El 20 de agosto de 1672, la ciudad de La Haya, tan animada, tan blanca, tan coquetona que se diría que
todos los días son domingo, la ciudad de La Haya con su parque umbroso, con sus grandes árboles
inclinados sobre sus casas góticas, con los extensos espejos de sus canales en los que se reflejan sus
campanarios de cúpulas casi orientales; la ciudad de La Haya, la capital de las siete Provincias Unidas,
llenaba todas sus calles con una oleada negra y roja de ciudadanos apresurados, jadeantes, inquietos, que
corrían, cuchillo al cinto, mosquete al hombro o garrote en mano, hacia la Buytenhoff, formidable prisión
de la que aún se conservan hoy día las ventanas enrejadas y donde, desde la acusación de asesinato
formulada contra él por el cirujano Tyckelaer, languidecía Corneille de Witt, hermano del ex gran pensionario de Holanda.
Si la historia de ese tiempo, y sobre todo de este año en medio del cual comenzamos nuestro relato, no
estuviera ligada de una forma indisoluble a los dos nombres que acabamos de citar, las pocas líneas
explicativas que siguen podrían parecer un episodio; pero anticipamos enseguida al lector, a ese viejo
amigo a quien prometemos siempre el placer en nuestra primera página, y con el cual cumplimos bien que
mal en las páginas siguientes; anticipamos, decimos, a nuestro lector, que esta explicación es tan
indispensable a la claridad de nuestra historia como al entendimiento del gran acontecimiento político en la
cual se enmarca.
Corneille o Cornelius de Witt, Ruart de Pulten, es decir, inspector de diques de este país, ex
burgomaestre de Dordrecht, su ciudad natal, y diputado por los Estados de Holanda, tenía cuarenta y nueve
años cuando el pueblo holandés, cansado de la república, tal como la entendía Jean de Witt, gran
pensionario de Holanda, se encariñó, con un amor violento, del estatuderato que el edicto perpetuo
impuesto por Jean de Witt en las Provincias Unidas había abolido en Holanda para siempre jamás.
Si raro resulta que, en sus evoluciones caprichosas, la imaginación pública no vea a un hombre detrás de
un príncipe, así detrás de la república el pueblo veía a las dos figuras severas de los hermanos De Witt,
aquellos romanos de Holanda, desdeñosos de halagar el gusto nacional, y amigos inflexibles de una libertad
sin licencia y de una prosperidad sin redundancias, de la misma manera que detrás del estatuderato veía la
frente inclinada, grave y reflexiva del joven Guillermo de Orange, al que sus contemporáneos bautizaron
con el nombre de El Taciturno, adoptado para la posteridad.
Los dos De Witt trataban con miramiento a Luis XIV, del que sentían crecer el ascendiente moral sobre
toda Europa, y del que acababan de sentir el ascendiente material sobre Holanda por el éxito de aquella
campaña maravillosa del Rin, ilustrada por ese héroe de romance que se llamaba conde De Guiche, y
cantada por Boileau, campaña que en tres meses acababa de abatir el poderío de las Provincias Unidas.

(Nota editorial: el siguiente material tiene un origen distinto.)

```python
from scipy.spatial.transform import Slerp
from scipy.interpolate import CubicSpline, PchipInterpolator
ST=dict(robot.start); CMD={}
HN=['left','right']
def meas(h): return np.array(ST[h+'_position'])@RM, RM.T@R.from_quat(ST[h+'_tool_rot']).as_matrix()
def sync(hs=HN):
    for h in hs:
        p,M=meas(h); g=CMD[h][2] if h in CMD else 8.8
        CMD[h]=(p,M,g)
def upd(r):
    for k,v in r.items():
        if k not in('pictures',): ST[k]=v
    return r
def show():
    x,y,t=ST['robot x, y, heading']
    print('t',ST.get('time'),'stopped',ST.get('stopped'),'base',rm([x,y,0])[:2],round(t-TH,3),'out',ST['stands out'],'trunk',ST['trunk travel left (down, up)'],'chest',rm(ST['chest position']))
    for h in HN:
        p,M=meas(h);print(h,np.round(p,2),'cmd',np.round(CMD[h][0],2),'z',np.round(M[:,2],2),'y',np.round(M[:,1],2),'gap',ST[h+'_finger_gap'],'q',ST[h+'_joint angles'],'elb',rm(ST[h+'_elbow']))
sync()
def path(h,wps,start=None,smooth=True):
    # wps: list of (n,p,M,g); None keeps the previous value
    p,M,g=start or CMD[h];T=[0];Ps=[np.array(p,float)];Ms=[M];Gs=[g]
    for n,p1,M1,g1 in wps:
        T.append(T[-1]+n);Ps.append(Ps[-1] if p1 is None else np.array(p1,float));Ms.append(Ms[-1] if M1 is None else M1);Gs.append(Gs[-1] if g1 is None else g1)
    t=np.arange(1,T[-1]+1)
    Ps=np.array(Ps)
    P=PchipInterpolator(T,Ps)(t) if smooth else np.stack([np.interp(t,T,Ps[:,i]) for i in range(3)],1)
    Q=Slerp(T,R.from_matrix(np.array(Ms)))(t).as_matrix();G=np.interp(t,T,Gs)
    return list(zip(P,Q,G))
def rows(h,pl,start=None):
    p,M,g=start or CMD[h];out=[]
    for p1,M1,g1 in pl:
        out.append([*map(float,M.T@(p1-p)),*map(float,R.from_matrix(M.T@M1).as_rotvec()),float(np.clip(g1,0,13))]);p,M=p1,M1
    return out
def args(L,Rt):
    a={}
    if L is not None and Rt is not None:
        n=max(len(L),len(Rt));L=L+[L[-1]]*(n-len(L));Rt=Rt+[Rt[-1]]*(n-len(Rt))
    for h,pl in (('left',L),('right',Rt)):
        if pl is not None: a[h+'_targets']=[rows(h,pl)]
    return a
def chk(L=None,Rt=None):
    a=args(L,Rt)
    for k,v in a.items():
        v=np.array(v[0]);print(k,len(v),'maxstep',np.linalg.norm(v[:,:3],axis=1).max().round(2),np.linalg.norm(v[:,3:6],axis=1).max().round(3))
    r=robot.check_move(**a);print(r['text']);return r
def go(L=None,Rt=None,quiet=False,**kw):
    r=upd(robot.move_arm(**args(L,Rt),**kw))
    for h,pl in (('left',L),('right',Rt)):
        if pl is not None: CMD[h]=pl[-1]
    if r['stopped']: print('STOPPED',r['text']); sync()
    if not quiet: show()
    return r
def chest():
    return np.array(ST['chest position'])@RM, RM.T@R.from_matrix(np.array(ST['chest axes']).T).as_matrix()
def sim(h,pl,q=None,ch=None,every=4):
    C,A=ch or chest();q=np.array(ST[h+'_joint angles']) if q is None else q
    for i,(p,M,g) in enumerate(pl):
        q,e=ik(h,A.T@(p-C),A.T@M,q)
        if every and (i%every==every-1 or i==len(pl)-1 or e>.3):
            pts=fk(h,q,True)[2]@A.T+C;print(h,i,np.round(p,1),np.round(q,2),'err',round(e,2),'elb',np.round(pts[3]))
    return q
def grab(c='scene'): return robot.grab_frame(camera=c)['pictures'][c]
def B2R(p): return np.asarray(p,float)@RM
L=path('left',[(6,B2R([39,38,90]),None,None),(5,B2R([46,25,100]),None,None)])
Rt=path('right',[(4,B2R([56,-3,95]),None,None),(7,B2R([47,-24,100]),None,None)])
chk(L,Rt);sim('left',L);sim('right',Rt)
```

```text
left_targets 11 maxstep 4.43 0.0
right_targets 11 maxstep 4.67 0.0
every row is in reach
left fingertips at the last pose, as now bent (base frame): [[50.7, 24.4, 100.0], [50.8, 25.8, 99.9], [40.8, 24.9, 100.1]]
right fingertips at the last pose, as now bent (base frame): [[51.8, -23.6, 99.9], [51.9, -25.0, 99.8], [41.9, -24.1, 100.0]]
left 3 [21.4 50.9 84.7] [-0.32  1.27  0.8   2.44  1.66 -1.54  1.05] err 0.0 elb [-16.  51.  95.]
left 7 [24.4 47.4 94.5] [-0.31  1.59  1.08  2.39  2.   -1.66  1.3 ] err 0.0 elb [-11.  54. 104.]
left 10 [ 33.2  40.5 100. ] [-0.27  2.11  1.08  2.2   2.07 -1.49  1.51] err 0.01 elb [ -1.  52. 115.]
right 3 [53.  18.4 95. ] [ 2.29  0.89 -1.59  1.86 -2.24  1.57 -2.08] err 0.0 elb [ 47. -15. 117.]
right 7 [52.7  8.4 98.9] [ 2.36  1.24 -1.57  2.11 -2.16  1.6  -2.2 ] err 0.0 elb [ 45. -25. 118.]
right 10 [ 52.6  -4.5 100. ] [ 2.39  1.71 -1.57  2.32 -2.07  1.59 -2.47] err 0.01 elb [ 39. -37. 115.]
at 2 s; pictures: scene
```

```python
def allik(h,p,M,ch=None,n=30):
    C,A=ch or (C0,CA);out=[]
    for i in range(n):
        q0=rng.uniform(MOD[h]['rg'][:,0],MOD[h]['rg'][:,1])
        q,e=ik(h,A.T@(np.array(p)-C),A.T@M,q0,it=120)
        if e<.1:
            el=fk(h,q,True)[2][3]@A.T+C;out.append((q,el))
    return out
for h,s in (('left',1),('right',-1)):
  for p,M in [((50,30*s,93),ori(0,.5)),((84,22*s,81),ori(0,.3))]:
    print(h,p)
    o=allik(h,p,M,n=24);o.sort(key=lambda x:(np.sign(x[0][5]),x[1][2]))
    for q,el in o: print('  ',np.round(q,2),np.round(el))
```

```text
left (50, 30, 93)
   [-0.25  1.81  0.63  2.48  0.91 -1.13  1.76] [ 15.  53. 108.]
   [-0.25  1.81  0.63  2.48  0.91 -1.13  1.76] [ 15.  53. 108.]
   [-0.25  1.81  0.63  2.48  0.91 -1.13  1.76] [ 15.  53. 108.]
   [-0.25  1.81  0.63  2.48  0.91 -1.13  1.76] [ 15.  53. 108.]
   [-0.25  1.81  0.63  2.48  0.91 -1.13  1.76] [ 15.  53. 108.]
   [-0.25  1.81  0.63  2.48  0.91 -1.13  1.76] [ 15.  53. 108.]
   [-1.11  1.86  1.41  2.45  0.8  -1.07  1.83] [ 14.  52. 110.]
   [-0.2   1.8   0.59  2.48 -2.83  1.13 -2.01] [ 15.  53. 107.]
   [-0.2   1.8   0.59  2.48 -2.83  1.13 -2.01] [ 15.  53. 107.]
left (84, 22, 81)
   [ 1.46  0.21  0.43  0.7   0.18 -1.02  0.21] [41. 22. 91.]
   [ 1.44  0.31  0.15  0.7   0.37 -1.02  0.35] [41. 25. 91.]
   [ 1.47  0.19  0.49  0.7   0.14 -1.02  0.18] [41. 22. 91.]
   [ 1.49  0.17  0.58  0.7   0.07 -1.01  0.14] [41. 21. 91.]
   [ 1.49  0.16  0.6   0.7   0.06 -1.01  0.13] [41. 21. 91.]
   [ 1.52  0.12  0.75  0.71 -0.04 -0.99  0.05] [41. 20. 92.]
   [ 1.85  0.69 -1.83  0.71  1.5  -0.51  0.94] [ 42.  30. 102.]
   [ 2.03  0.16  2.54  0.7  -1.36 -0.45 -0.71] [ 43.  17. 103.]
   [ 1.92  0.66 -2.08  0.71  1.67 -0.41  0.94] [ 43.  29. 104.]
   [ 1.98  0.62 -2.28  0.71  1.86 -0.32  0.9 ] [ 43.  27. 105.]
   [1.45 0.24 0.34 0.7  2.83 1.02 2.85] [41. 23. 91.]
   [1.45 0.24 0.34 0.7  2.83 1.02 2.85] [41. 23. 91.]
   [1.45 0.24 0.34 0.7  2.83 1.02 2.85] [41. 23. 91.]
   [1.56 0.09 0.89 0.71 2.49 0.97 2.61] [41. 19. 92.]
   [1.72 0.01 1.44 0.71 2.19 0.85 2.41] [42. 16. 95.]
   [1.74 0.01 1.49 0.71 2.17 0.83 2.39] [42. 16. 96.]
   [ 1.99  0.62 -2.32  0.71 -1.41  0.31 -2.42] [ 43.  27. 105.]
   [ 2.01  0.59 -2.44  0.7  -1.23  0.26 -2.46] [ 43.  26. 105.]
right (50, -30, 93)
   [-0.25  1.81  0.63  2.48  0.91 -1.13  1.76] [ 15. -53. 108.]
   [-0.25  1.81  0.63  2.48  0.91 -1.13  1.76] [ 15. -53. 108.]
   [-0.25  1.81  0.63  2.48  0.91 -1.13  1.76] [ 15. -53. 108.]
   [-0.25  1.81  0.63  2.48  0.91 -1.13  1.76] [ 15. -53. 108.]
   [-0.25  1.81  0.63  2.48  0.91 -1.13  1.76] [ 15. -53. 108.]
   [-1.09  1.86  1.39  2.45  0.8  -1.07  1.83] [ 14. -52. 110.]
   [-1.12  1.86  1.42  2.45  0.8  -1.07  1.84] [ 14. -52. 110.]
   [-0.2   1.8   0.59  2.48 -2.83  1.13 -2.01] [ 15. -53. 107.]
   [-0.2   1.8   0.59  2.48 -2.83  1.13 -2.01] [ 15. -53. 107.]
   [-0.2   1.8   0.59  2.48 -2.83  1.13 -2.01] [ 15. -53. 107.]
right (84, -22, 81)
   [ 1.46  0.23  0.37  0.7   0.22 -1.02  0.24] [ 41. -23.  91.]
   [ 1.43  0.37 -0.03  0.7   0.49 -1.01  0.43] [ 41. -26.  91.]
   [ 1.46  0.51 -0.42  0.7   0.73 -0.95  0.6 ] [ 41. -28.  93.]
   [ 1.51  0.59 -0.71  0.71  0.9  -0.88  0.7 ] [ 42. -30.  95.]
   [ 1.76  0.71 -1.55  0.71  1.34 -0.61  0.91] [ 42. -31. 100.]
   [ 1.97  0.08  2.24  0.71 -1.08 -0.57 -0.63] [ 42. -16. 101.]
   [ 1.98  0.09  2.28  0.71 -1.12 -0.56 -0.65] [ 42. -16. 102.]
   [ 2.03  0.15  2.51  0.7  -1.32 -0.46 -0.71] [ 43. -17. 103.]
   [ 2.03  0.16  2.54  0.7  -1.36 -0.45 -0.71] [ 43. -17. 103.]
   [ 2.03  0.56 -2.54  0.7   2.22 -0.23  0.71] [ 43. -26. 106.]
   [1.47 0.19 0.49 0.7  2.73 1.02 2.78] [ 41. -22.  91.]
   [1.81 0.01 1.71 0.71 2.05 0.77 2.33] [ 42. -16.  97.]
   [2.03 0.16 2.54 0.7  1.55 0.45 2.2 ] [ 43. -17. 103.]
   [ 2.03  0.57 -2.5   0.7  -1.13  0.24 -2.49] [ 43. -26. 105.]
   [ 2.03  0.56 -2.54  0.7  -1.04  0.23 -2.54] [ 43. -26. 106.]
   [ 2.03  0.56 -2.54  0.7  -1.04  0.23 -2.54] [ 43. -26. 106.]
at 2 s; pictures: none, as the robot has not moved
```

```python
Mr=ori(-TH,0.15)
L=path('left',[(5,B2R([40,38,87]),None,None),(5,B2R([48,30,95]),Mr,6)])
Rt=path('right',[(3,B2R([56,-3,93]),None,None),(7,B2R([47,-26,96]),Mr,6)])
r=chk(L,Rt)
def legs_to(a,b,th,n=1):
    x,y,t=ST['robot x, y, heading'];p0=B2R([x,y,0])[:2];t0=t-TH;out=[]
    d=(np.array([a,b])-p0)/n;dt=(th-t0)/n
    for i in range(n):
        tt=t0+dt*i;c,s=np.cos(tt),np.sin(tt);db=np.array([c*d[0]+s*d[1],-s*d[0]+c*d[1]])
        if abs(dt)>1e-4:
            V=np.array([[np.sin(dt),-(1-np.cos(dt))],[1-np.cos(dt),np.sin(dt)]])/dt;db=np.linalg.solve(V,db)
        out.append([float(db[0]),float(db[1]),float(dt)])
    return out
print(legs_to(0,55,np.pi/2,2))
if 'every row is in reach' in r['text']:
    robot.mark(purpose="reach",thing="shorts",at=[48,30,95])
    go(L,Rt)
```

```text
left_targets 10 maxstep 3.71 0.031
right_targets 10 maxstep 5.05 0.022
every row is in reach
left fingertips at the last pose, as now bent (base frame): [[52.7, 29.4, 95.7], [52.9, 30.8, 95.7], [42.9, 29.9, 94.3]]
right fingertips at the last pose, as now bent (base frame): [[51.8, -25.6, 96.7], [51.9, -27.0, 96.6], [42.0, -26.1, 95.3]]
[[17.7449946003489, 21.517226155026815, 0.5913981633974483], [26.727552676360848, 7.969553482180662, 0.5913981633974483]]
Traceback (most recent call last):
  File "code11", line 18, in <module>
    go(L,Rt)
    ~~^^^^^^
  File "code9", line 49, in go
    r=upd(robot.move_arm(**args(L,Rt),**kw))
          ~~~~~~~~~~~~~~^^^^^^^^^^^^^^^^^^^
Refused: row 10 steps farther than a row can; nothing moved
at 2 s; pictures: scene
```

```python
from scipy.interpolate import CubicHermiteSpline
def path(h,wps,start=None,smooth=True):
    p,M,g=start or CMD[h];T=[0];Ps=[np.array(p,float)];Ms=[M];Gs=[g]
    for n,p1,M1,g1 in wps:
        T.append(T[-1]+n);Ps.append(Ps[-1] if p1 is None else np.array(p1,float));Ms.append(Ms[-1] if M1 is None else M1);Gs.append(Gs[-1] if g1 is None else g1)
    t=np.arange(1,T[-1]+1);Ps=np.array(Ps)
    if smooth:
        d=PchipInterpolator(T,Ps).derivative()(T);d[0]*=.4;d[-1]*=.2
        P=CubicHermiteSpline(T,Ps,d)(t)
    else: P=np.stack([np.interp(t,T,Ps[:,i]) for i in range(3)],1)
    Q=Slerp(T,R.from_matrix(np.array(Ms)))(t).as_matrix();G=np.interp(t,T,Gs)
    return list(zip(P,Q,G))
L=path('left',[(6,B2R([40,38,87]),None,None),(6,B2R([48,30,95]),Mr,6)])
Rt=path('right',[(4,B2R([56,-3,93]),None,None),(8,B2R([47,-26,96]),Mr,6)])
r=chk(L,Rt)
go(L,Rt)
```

Luis XIV era desde hacía tiempo enemigo de los holandeses, que le insultaban y ridiculizaban cuanto
podían, casi siempre, en verdad, por boca de los franceses refugiados en Holanda. El orgullo nacional hacía
de él el Mitrídates de la república. Existía, pues, contra los De Witt la doble animadversión que resulta de
una enérgica resistencia seguida por un poder luchando contra el gusto de la nación, y de la fatiga natural a
todos los pueblos vencidos, cuando esperan que otro jefe pueda salvarlos de la ruina y de la vergüenza.
Ese otro jefe, dispuesto a aparecer, dispuesto a medirse contra Luis XIV, por gigantesca que pareciera ser
su fortuna futura, era Guillermo, príncipe de Orange, hijo de Guillermo II, y nieto, por parte de Henriette
Stuart, del rey Carlos I de Inglaterra, ese niño taciturno, del que ya hemos dicho que se veía aparecer su
sombra detrás del estatuderato.
Ese joven tenía veintidós años en 1672. Jean de Witt había sido su preceptor y lo había educado con el
fin de hacer de este antiguo príncipe un buen ciudadano. En su amor por la patria que lo había llevado por
encima del amor por su alumno, por un edicto perpetuo, le había quitado la esperanza del estatuderato. Pero
Dios se había reído de esta pretensión de los hombres, que hacen y deshacen las potencias de la Tierra sin
consultar con el Rey del cielo; y por el capricho de los holandeses y el terror que inspiraba Luis XIV,
acababa de cambiar la política del gran pensionario y de abolir el edicto perpetuo restableciendo el
estatuderato en Guillermo de Orange, sobre el que tenía sus designios, ocultos todavía en las misteriosas
profundidades del porvenir.
El gran pensionario se inclinó ante la voluntad de sus conciudadanos; pero Corneille de Witt fue más recalcitrante, y a pesar de las amenazas de muerte de la plebe orangista que le sitiaba en su casa de
Dordrecht, rehusó firmar el acta que restablecía el estatuderato.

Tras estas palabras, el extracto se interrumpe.